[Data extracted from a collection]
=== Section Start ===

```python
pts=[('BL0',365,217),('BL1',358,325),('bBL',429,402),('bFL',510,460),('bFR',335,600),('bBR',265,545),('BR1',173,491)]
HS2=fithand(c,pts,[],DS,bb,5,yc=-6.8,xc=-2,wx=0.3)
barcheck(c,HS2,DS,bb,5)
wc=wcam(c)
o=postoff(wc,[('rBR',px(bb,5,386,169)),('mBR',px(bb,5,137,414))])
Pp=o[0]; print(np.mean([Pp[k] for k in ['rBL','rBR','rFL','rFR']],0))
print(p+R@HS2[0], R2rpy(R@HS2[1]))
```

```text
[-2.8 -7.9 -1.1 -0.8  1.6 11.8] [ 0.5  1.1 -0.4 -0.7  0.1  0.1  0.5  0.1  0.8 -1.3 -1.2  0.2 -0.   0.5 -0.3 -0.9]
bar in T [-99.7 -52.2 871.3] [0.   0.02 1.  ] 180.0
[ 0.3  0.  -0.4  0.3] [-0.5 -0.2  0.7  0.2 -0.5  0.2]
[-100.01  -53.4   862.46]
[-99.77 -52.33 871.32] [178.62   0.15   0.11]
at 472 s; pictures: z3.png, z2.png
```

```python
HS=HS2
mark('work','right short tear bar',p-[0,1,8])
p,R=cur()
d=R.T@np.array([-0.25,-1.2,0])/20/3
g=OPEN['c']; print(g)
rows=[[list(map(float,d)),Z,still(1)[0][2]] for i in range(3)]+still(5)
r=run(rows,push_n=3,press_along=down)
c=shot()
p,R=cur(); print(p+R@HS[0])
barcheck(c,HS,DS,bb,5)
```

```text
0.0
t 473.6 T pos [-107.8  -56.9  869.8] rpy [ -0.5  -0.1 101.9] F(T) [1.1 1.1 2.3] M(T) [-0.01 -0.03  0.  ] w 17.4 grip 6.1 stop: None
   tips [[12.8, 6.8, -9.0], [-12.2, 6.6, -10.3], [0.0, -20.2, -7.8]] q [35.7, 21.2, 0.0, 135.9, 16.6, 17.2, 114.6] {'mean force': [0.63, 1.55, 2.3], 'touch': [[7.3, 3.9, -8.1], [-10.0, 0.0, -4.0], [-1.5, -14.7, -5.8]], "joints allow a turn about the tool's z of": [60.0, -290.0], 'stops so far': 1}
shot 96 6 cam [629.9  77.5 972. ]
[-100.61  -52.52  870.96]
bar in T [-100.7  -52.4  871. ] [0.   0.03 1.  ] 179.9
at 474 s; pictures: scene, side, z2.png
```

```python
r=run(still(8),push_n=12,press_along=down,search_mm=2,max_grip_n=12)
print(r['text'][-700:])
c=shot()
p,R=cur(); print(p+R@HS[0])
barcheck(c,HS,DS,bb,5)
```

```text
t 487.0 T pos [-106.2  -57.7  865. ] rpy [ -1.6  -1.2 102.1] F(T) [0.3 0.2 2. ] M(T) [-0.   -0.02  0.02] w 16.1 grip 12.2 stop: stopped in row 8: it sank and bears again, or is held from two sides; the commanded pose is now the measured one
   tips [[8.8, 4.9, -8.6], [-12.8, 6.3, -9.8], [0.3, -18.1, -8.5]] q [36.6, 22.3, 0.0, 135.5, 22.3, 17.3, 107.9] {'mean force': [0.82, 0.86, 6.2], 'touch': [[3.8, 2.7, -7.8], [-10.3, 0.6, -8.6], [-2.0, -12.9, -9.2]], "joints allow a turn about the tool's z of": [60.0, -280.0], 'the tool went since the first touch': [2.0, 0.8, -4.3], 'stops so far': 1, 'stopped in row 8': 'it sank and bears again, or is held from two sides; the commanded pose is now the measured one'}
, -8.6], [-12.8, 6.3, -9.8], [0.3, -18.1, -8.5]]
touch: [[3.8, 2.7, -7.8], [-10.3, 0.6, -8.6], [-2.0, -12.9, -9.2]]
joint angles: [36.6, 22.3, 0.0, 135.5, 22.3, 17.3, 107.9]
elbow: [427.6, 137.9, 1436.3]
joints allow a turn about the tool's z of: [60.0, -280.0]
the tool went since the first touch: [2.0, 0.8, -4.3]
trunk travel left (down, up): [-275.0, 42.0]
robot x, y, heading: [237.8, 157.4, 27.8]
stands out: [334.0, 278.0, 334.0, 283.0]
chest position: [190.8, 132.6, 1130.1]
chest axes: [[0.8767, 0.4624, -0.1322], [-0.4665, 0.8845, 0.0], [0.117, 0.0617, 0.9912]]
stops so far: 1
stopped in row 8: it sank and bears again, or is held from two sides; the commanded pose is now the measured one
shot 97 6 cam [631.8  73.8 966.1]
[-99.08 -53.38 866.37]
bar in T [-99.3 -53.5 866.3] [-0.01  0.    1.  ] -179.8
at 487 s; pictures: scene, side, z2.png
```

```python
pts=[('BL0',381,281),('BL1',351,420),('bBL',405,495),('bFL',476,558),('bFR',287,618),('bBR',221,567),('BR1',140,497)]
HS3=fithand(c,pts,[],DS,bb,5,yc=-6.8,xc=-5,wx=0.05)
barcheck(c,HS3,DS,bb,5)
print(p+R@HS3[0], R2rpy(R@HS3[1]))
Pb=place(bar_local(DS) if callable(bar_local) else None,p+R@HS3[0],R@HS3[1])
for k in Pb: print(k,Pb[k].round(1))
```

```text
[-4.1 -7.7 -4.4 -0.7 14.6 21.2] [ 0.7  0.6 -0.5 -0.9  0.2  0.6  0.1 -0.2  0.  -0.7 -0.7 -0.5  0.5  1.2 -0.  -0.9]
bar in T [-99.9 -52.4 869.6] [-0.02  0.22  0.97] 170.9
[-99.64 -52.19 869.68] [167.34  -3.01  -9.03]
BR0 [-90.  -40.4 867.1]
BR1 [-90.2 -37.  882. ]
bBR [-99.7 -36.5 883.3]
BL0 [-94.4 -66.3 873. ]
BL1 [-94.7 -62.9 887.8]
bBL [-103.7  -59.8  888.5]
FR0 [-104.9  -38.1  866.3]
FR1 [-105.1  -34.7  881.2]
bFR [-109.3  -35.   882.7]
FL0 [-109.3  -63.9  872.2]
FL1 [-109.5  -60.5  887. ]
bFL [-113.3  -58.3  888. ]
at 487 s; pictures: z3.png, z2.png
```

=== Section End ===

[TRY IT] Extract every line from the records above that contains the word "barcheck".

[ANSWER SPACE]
barcheck(c,HS2,DS,bb,5)
barcheck(c,HS,DS,bb,5)
barcheck(c,HS,DS,bb,5)
barcheck(c,HS3,DS,bb,5)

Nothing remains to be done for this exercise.